You can read through a machine learning textbook (Alpaydin's and Bishop's books are solid), and make sure you can follow the derivations. Key concepts in linear algebra and statistics are usually in the appendices, and Wikipedia is pretty good for more basic stuff you might be missing.

Personally, I like "Introduction to Machine Learning" by Alpaydin.


I also strongly recommend reading "The Computational Complexity of Machine Learning" by Michael Kerns.

I agree with @machinedunlearned on the point that ML is a multidisciplinary field. I've been doing work in this field for several years, and I don't consider myself a subject matter expert on much outside of what I call Intelligent Systems.
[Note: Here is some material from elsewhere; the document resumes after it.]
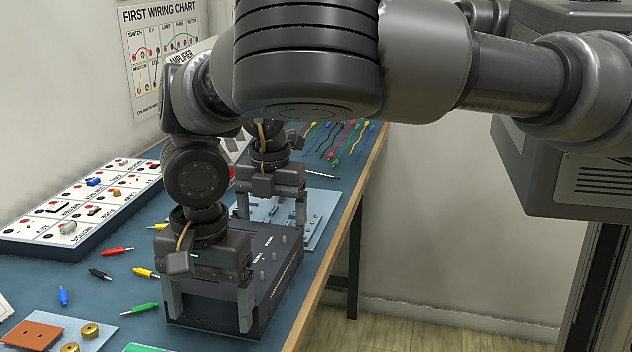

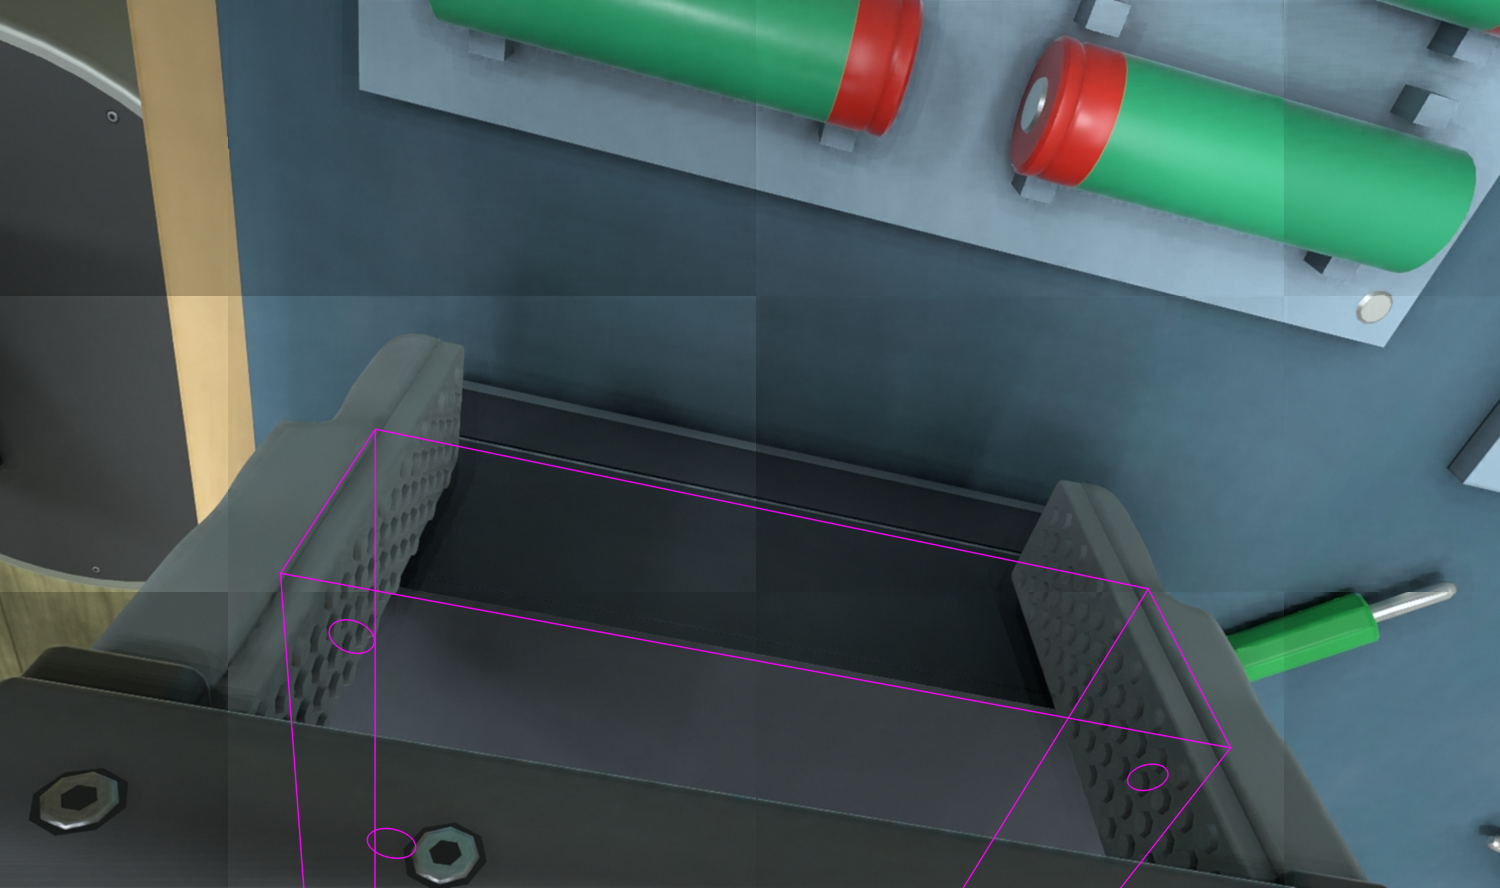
As such, I tend to get "tied at the hip" to a field expert when I'm applying ML to various problems. That said, note that ML has a wide range of techniques that are ever expanding since it's a hot area of research. First gain a broad understanding of what constitutes supervised, unsupervised, and reinforcement learning, then lean when each type of learning is best applied to various problems. That skill will prove invaluable. The references will touch on this some, but don't be afraid to try something different to learn something new!